7 Tips for handling stressful holiday interactions:

Try to plan your interactions or the time you spend with family in such a way that you can take “breaks” from emotional intensity.  This can include limiting or structuring the time you spend together, planning for short periods apart (ie, going for a walk), suggesting that you need a few minutes to clear your head, or keeping some things routine. Long periods of unstructured time can invite boredom or agitation.

Consider: “My family member is doing the best they can right now.” Instead of thinking “Seriously? That’s all they can DO?” Think of them as limited, finite human beings. Instead of doing this in a condescending way, try a stance of gentle acceptance. We are all bound to be disappointed in people we care about and sometimes it is just hard to deal with.

Appreciations: Try focusing on one thing about each family member that you like, respect, honor, or value. Make it a point to tell this to each family member. Sometimes when people hear what they are doing well they are less likely to generate conflict

If you exit, do it with grace. Don’t add insult to injury, make things worse, or behave in a way in which you would lose your own self-respect. If you can’t do anything to make it better, don’t rub salt in old wounds.  Try to plan ahead how you would cope adaptively if the “worst case scenario” were to happen.

If you are a person who focuses on controlling everything, pick one thing ahead of time that you are not going to try to control. Practice letting go, accepting what is, and acknowledging it openly. No critical comments allowed. 

If loss is a theme for you this holiday, do something special to honor the person in your life who is missing. Talking about what this person meant to you, how much you cared for him/her, or how you spent time together might help. Sometimes family members need to be invited to honor their sadness because they are so busy avoiding it. If no one is there to honor your own sadness with you, see if you can find a way to honor sadness within yourself.

Ways of being together as a family: Topics for everyone to share: Talk about a highlight of the week, a favored memory of a family event, a recent accomplishment, something they did this year to increase their quality of life, what each of you wants 5 years from now, or wishes that each family member has for each other.

An exercise in mindfulness: Thanksgiving turkeys

In my groups, we spend time at the beginning doing some sort of exercise to slow down, pay attention, come into the room, and notice what is going on.  Some of these exercises are specifically directed at paying attention to the breath. When breathing is slowed, paced, and regulated, a person has a better tendency to think clearer and become organized. Using the breath to regulate emotion, attention, and physical arousal is a very critical skill that frequently gets forgotten about in the heat of the moment- especially a very emotional moment.

Breathing exercises can sometimes be difficult. If you were to spend five minutes trying to focus just on your breath, you may notice spacing out, thinking about other things, and generally not paying much attention to the physical aspects of your breath.
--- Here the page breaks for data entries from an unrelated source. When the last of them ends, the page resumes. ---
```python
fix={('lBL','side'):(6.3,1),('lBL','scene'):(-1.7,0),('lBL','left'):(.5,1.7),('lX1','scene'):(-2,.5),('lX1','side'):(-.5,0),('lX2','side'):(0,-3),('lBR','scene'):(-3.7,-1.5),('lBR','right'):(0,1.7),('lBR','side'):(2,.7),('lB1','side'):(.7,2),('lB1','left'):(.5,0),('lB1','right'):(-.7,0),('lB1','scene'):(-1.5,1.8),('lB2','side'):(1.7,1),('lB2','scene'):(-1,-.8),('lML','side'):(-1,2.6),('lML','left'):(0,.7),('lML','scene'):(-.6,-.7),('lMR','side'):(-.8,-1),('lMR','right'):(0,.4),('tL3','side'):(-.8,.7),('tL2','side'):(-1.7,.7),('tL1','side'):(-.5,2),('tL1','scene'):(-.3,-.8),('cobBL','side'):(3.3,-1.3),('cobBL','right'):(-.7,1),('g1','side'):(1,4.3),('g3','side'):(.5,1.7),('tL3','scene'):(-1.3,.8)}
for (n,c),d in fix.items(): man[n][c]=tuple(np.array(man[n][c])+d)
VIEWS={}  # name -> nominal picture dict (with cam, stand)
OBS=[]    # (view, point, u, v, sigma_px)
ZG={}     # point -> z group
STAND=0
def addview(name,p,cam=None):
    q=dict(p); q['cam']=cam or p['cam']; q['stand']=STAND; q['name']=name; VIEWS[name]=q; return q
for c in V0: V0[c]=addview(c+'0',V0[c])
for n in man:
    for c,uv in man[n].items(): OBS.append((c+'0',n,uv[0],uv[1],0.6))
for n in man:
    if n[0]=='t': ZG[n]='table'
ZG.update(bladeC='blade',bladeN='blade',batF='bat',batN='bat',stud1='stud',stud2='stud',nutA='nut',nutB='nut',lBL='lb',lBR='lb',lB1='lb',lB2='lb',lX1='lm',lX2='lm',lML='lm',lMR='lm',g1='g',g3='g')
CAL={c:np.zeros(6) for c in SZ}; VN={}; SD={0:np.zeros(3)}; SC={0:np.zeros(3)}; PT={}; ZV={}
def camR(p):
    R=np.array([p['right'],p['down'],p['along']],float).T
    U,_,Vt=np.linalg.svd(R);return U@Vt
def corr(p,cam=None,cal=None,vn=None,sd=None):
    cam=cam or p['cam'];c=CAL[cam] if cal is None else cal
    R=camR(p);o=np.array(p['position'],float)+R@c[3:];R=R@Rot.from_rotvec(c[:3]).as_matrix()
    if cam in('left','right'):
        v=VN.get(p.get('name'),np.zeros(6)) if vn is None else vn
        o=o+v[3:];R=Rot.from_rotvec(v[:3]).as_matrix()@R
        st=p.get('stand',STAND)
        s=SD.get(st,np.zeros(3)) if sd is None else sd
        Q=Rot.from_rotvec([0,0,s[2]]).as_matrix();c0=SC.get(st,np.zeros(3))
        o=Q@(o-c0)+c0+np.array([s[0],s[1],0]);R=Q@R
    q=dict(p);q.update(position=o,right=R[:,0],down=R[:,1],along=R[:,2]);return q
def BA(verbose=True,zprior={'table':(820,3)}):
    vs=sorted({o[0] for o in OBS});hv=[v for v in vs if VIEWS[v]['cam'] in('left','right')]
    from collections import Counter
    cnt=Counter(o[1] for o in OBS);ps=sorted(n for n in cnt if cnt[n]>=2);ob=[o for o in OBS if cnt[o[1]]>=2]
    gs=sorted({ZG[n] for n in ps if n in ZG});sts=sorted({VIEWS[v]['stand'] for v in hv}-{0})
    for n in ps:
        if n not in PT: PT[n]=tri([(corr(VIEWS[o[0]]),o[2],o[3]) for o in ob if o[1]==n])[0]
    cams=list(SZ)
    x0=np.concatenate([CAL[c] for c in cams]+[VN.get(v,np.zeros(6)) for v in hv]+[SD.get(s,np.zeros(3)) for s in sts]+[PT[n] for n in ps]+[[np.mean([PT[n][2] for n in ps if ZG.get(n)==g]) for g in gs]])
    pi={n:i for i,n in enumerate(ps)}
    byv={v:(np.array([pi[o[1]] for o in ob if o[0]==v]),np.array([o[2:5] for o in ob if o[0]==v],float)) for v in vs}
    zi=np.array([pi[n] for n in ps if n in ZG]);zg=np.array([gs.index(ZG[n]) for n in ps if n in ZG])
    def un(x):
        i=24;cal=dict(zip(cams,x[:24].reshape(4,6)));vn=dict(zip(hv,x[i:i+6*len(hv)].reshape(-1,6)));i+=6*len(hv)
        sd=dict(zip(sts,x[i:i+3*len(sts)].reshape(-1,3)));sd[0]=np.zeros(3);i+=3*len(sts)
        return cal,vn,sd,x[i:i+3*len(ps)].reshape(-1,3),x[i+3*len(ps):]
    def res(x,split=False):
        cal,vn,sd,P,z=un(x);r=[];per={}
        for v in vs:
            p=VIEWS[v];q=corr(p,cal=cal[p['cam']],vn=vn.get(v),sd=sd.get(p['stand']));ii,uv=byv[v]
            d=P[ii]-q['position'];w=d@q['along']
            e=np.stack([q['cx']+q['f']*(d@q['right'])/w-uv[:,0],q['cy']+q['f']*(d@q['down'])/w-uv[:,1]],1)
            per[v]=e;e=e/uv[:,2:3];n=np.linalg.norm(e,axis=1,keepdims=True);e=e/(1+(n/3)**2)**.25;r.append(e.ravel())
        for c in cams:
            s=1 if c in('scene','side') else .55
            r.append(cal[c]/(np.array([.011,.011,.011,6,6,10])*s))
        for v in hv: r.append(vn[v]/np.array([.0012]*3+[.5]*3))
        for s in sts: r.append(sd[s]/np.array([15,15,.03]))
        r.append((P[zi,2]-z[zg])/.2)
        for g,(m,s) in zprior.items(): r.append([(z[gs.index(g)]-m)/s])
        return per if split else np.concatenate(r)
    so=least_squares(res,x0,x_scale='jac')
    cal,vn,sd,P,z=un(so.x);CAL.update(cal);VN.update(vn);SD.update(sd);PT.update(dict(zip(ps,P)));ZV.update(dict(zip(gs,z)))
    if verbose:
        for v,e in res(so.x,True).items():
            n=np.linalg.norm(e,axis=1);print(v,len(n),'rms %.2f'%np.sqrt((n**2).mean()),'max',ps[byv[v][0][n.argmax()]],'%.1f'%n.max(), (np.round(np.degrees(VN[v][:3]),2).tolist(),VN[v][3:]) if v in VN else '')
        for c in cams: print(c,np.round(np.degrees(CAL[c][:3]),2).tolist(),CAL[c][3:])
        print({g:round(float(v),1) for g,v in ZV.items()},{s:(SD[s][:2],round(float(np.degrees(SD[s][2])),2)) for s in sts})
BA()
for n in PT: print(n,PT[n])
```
Therefore, breathing exercises may sometimes be paired with counting, walking, or other more concrete methods to help you get in touch- and stay in touch- with your breath.

Here is an exercise that is a tangible way of following the breath– and can easily be taught to young children as a way to self-regulate. Place your hand on a piece of paper and trace around it. Every time you move up to the tip of a finger, inhale. Every time you move down to the crevice between your fingers, exhale. Try to work on slowing down your breath so that it is even and steady. When you are done, start over. Keep Mindful Turkeygoing until you notice feeling calmer, slower, steadier, and perhaps more connected. Be gentle and notice any frustration if it doesn’t “work” right away.

One way to do this exercise is to keep tracing and re-tracing back your hand on one piece of paper. Another way to do this exercise is to not use paper and pen at all, but to trace your fingers with your other hand. This method can be used when you are out and about, in a meeting, or (depending on subtly it’s done) even talking to other people.

However, if you trace a new outline on new paper each time, you can start to accumulate several pieces of paper. If you’d like to add a beak and draw in some feathers on your “hands”, you can start to ask yourself: How many turkeys does it take to get calmed down? If you get really good and regulating your emotions by regulating your breath, you may find that over time the number of turkeys it takes will eventually go down.